Es ist schon ein seltsames Bild: Zwischen dem auf Hochglanz polierten R&B-Pop aus den USA, in Gesellschaft von Kesha, Keri Hilson, Lady Gaga, den Black Eyed Peas und Rihanna, hat sich Adam Young alias Owl City in den deutschen Singlecharts platziert. Klar, mit "Fireflies" ist dem 22-Jährigen auch ein extrem flockiger, fast schon nonchalanter Ohrwurm gelungen. Dass er mit dem sanft elektronisch angehauchten Indie-Popsong allerdings weltweit die Hitparaden stürmen würde, darauf hätte vor Jahresfrist wohl niemand gewettet. Denn nicht nur mit seiner Biografie, auch mit seinem Album "Ocean Eyes" fällt Young aus dem handelsübliche Pop-Charts-Rahmen. ~ Stefan Weber (teleschau) aufklappen »

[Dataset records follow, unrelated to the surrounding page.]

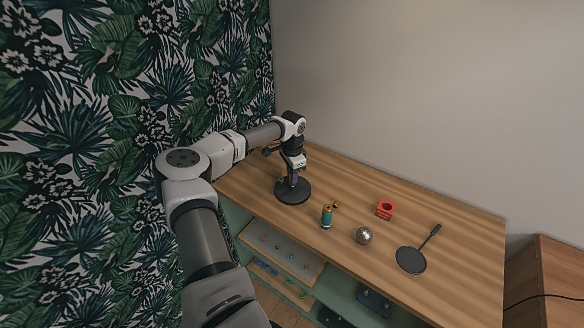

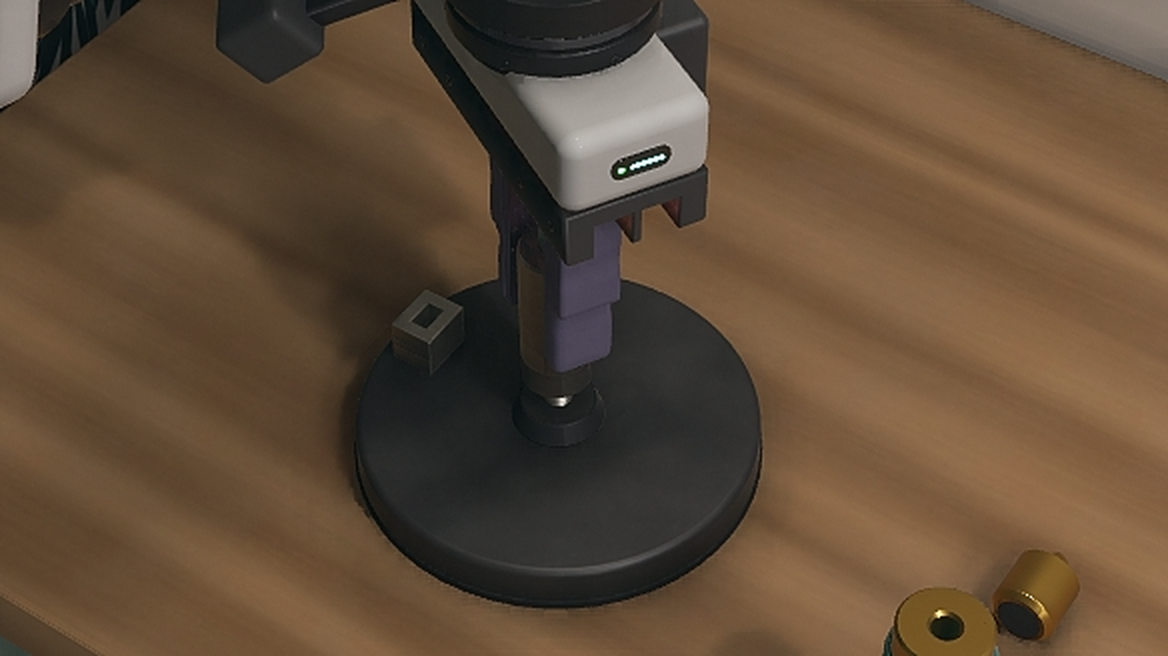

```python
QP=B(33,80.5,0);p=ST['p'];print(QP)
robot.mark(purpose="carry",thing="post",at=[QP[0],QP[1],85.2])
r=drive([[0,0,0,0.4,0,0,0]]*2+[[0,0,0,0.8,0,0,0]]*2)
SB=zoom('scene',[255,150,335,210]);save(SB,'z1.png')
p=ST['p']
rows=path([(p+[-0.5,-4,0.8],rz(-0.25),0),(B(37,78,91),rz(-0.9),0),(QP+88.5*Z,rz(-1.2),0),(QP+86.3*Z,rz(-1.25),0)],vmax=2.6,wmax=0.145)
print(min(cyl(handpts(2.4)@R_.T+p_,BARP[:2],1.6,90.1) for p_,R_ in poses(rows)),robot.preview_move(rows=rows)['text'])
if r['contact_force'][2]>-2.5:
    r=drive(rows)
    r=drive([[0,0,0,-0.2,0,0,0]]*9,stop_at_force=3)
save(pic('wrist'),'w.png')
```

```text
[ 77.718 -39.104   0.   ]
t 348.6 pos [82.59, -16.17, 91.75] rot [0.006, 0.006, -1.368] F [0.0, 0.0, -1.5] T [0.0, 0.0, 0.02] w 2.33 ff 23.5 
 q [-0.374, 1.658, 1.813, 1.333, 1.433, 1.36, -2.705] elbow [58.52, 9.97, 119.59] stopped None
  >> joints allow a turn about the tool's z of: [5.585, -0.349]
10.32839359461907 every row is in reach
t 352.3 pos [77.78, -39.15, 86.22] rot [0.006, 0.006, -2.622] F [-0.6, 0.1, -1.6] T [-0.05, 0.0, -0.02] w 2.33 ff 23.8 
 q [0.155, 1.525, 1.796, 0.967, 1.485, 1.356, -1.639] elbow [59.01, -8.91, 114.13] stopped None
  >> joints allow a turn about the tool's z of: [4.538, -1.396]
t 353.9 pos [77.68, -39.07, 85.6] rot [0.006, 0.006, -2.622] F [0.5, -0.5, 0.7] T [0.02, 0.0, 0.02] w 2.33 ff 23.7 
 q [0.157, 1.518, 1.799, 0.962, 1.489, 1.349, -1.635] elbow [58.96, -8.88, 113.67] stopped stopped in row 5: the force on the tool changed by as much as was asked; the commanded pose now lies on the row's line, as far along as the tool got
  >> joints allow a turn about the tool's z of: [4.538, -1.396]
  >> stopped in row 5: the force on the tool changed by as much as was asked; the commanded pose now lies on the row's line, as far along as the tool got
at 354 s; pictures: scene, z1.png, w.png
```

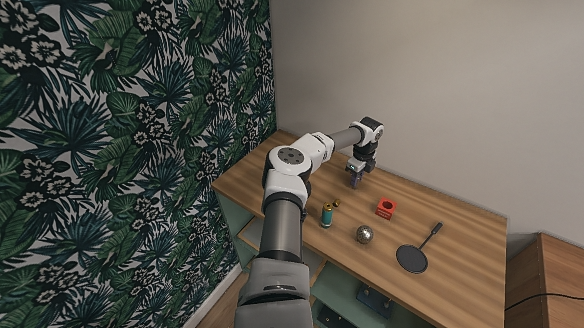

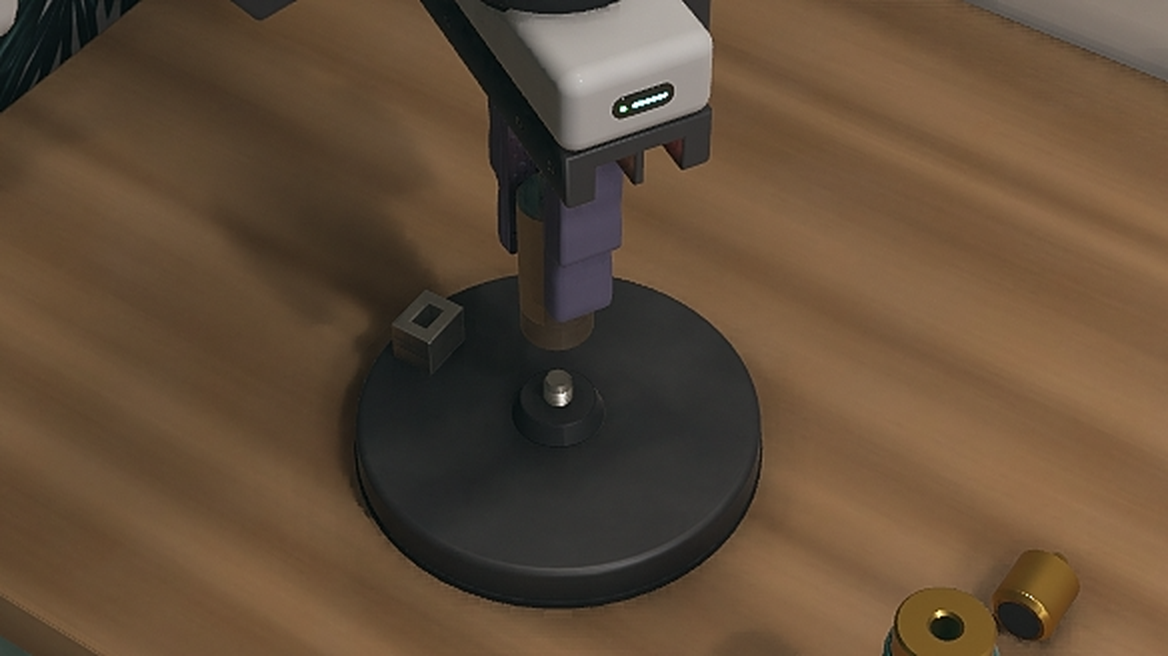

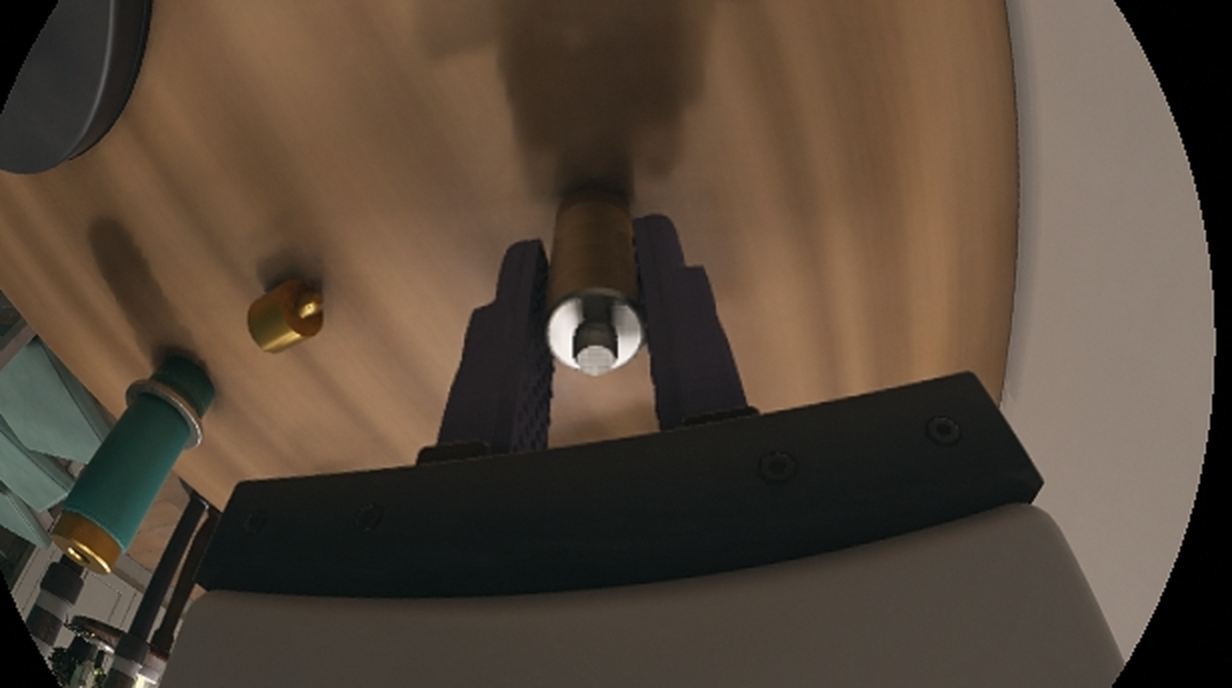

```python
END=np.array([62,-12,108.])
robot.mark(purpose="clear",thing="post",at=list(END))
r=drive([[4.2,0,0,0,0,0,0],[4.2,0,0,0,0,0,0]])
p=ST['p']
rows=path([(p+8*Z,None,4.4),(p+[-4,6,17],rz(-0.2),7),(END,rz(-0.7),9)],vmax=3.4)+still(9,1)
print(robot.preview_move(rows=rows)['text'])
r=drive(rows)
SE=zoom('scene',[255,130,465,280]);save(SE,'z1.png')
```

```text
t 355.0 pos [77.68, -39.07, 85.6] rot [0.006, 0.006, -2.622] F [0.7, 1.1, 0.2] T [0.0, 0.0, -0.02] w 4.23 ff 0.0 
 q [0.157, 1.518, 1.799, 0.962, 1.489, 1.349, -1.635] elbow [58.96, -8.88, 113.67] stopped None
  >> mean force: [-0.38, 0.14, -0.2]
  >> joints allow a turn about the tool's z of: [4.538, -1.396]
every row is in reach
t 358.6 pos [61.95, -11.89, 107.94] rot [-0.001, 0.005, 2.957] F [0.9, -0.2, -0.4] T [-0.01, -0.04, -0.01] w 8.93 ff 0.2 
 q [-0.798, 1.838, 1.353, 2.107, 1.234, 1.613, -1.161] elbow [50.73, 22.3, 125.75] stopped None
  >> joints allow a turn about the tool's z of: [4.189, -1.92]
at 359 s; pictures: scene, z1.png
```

Öffentliche Auftritte scheut Young, er gibt (bislang) keine Interviews und lässt nur wenig über seine Person wissen. So muss man sich sein eigenes Bild machen - und das läuft vorzugsweise auf das Bild eines schüchternen Indie-Nerds hinaus. Der sich hinter seinem Pseudonym versteckt und vor den Aufdringlichkeiten der Außenwelt sicher im heimischen Keller verschanzt. Und der mithilfe einer ganzen Armada von Synthesizern und Drumcomputern, immer bereit, seine sanfte Stimme mit Filtereffekten leicht zu verfremden, an seinen unaufdringlichen Popsongs bastelt. Die sich für ihre Entstehung im dunklen Keller aber außergewöhnlich optimistisch ausnehmen. Selbst wenn Young im Albumopener "Cave In" postapokalyptische Zustände besingt, der Song strahlt und schillert in den hellsten Farben.
Klar, dermaßen unbedarft und abgeschottet, hatte er - bevor er auf die ohrenscheinlichen Ähnlichkeiten aufmerksam gemacht wurde - noch nie etwas von The Postal Service gehört. Denn im Popchart-Kontext mag Youngs Sound ziemlich unerhört sein, die musikalischen Parallelen zum Indietronic-Nebenprojekt von Death-Cab-For-Cutie-Sänger Ben Gibbard sind dennoch mehr als deutlich. Bei "Hello Seattle" mit seiner endlos geloopten, perlenden Synthiemelodie darf man sogar jene sogar frappierend finden.
So zeichnet "Ocean Eyes" denn auch ein leicht zwiespältiges Bild: Auf Albumlänge neigen Youngs Songs ein wenig dazu, sich allzu unaufdringlich zu geben und dahin zu plätschern. Dass sich mit so viel sanftem Understatement dennoch die Popcharts erobern lassen, ist aber nicht nur bemerkenswert. Sondern im Falle von Youngs Album auch absolut hörenswert.